“…sólo con una ardiente paciencia
conquistaremos la espléndida ciudad
que dará luz, justicia y dignidad
a todos los hombres.
Así la poesía no habrá cantado en vano…”
(Pablo Neruda, discurso de aceptación del Premio Nobel, 1971)
A Hesnor Rivera lo veía caminar con su elegante traje inglés, con impecable corbata y pañuelo recamado en el bolsillo izquierdo por el pasillo de salida de la Escuela de Letras en la Universidad del Zulia. Transitaba con un maletín de cuero, siempre fumando, saliendo de su clase de letras hispánicas, saludando gestualmente, en silencio, con paso de caballero reposado. Lo miraba avanzar por los pasillos de la universidad centenaria, mientras hacía tiempo para entrar a mis clases de comunicación social, a ratos leyendo o viendo a los transeúntes pasar entre sorbos de café. Así conocí al poeta de trato afable, de saludo siempre correspondido en silencio.

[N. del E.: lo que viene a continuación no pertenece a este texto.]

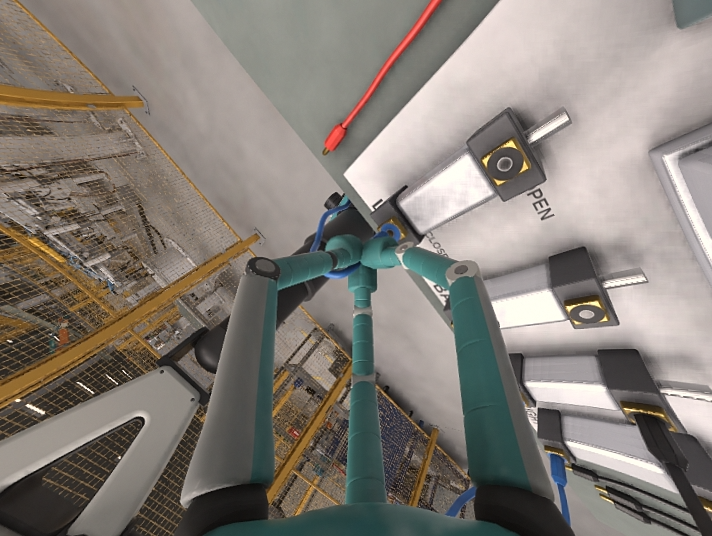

Me instalaba en una de las bancas frente al anfiteatro que algunos años después nombrarían en su honor “Auditorio Hesnor Rivera”, donde presencié, a mediados de la década de los años ochenta, la conferencia de Carlos Fuentes propiciada por el profesor Cósimo Mandrillo. Allí vi a Alí Primera con su camisa bermeja y su Cristo de plata colgando en el pecho, haciendo corear sus temas a los asistentes, entre consignas y ovaciones. Desde esos escaños veía al poeta Rivera pasar parsimonioso, y me hacía rememorar la maestría con la que conducía su programa radial “La palabra y su sombra” en la emisora La Voz de la Fe, los días lunes por la noche, recitando versos propios y ajenos, con voz de barítono, de declamador impecable, con timbre de registros bajos y atinando con la rítmica que impone la poesía hablada:
“…Un lago en cuya superficie roja bailan las cabezas reblandecidas
de las naranjas abandonadas por los navegantes borrachos…”

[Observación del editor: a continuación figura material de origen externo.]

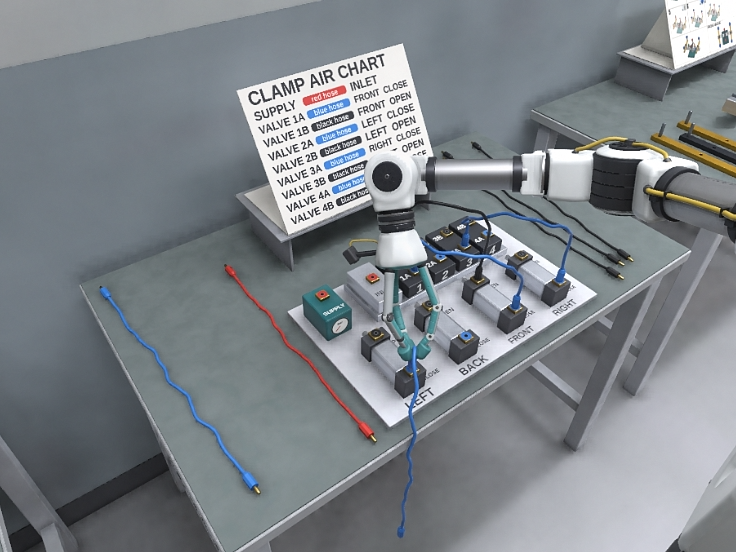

Hesnor tuvo el talento inusitado para leer su poesía, era casi un encuentro musical oírlo declamar sus textos. A diferencia de poetas como Pablo Neruda con su voz nasal y gangosa, u Octavio Paz con su voz tímida y llana, además de su pose de genio mal humorado. En cambio, el poeta Hesnor orquestaba los poemas al leerlos, su forma de declamar sus textos sólo era comparable con la puesta en escena de un buen actor, o de los poetas con prestancia para los auditorios, como Jaime Sabines o Juan Gelmán. Al igual que Rivera, estos poetas tienen atributos de oradores griegos, solícitos al articular sus parlamentos.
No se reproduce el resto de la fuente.